Deriving amorphous component abundance and composition of rocks and sediments on Earth and Mars

1Rebecca J. Smith, 2Elizabeth B. Rampe, 1Briony H. N. Horgan, 3Erwin Dehouck
Journal of Geophysical Research, Planets (in Press) Link to Article []
1Department of Earth, Atmospheric, and Planetary Sciences, Purdue University, West Lafayette, IN
2NASA/Johnson Space Center, Houston, TX
3Laboratoire de Géologie de Lyon – Terre, Planètes, Environnement, UMR 5276, CNRS, Université Lyon 1, ENS Lyon, Villeurbanne, France
Published by arrangement with John Wiley & Sons

X‐ray amorphous materials have been detected in all samples measured by the CheMin X‐ray diffractometer (XRD) onboard the Mars Science Laboratory rover in Gale Crater, Mars. The origin (s) of these materials are poorly understood, and there are significant uncertainties on their estimated abundances and compositions. Three methods are used to estimate the bulk amorphous component abundance and composition of martian samples using XRD and bulk chemical data: (1) Rietveld refinements, (2) FULLPAT analyses, and (3) mass balance calculations (MBCs). We tested these methods against a quantitative XRD (internal standard) method commonly used in terrestrial laboratories. Additionally, we tested for instrumentation effects by measuring our samples on a laboratory XRD instrument (PANalytical X’Pert Pro) and the CheMin test‐bed instrument (CheMin IV). We used three natural samples known to contain amorphous materials: glacial sediment, Hawaiian soil, and a paleosol.
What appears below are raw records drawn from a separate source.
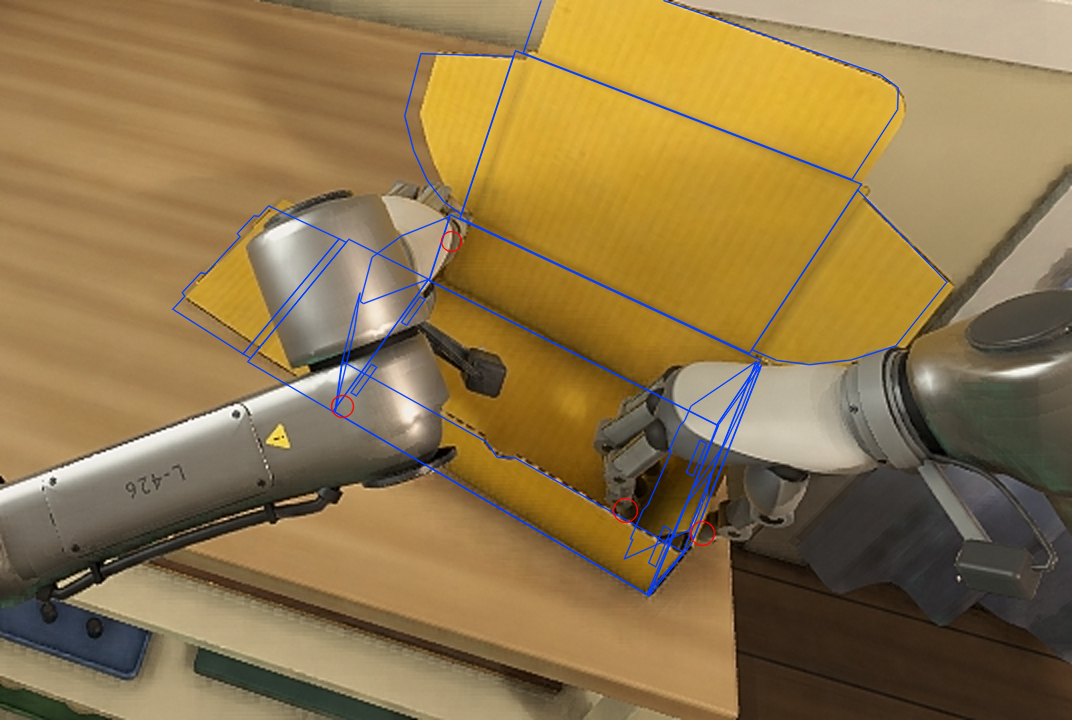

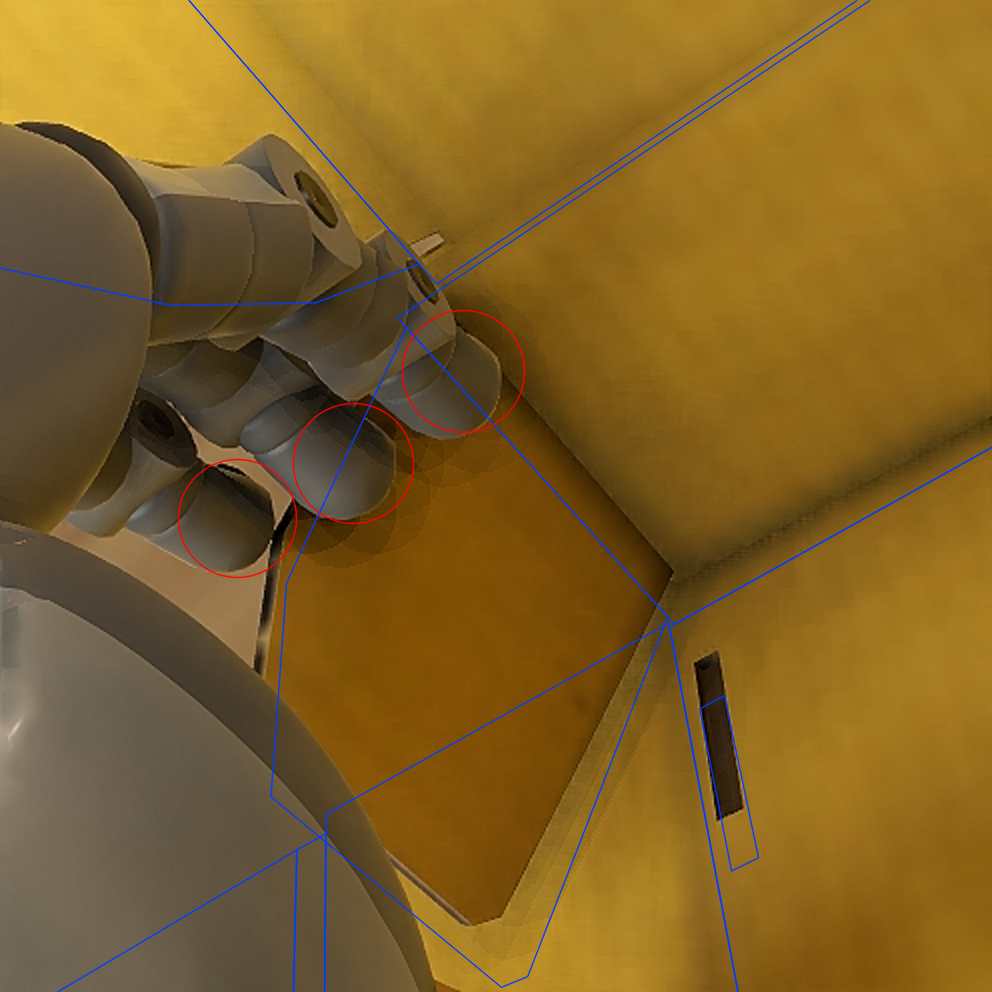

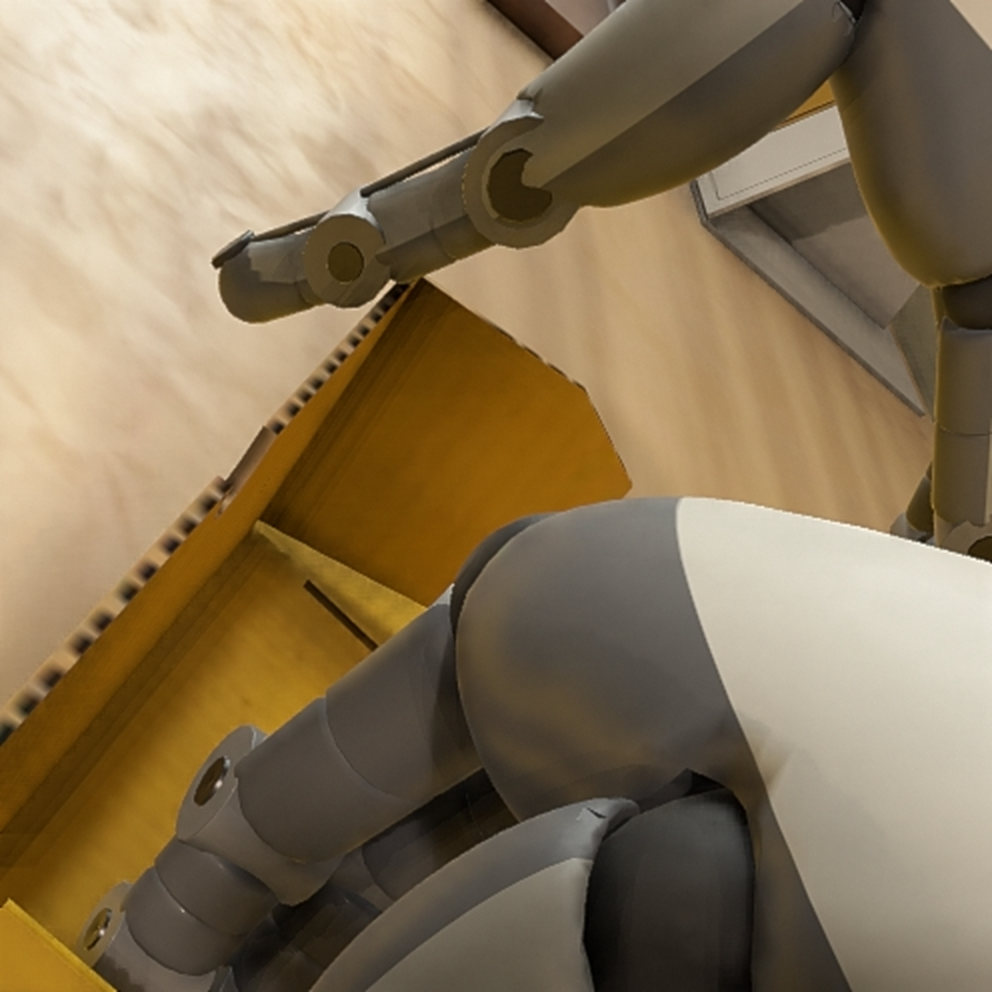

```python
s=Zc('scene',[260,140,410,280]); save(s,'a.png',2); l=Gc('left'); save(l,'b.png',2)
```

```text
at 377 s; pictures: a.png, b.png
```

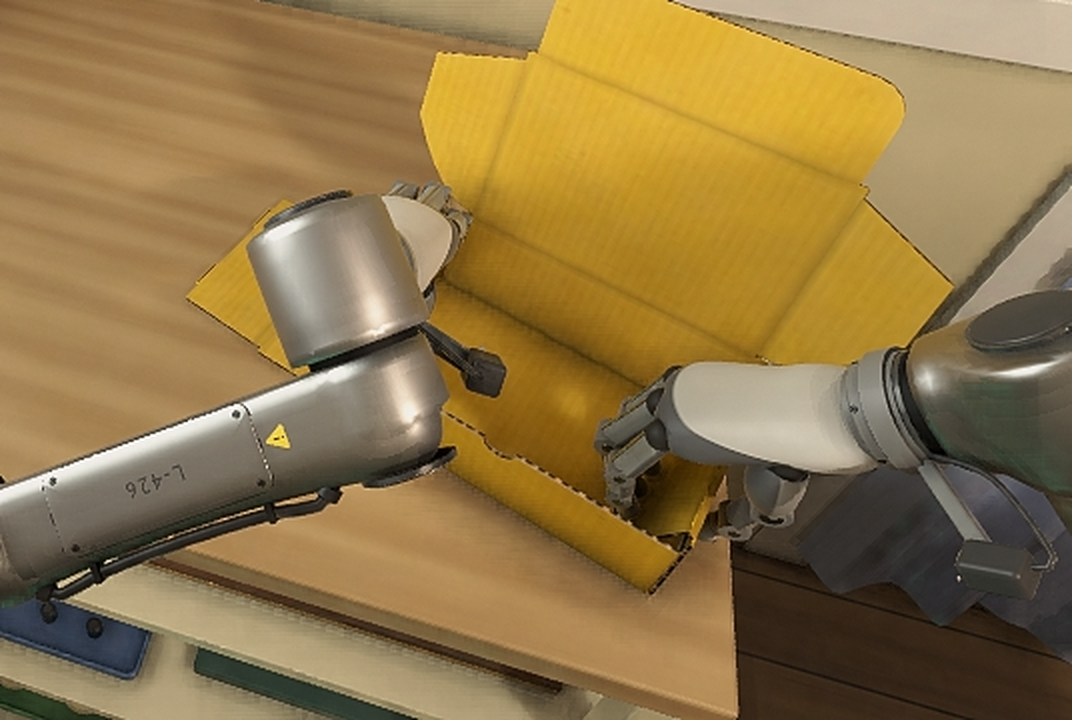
Our methods resulted in nine amorphous abundances and four amorphous compositions for each sample. For a single sample, amorphous abundance estimates and amorphous compositions are relatively similar across all estimation methods. CheMin analog measurements perform well in our tests, with amorphous abundances and compositions comparable to laboratory QXRD measurements, though slightly underestimated. This suggests that previous amorphous component estimates for martian samples are relatively accurate. This study highlights the usefulness of the MBC method for characterizing amorphous materials in terrestrial samples, providing important supplemental information to destructive and time‐consuming size‐separation and dissolution procedures.